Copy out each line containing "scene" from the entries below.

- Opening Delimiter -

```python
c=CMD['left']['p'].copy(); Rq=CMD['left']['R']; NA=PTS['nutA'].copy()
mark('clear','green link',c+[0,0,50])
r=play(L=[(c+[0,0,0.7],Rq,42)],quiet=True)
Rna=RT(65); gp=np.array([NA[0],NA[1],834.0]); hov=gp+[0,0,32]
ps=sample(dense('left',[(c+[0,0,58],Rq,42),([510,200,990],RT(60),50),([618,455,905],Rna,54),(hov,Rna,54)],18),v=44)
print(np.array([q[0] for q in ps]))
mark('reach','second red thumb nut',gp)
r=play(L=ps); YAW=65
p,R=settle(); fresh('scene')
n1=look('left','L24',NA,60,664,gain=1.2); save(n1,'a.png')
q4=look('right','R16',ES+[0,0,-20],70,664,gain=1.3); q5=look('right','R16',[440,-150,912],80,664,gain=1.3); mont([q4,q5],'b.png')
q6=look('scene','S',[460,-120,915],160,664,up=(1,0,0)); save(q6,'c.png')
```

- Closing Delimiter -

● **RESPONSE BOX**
p,R=settle(); fresh('scene')
q6=look('scene','S',[460,-120,915],160,664,up=(1,0,0)); save(q6,'c.png')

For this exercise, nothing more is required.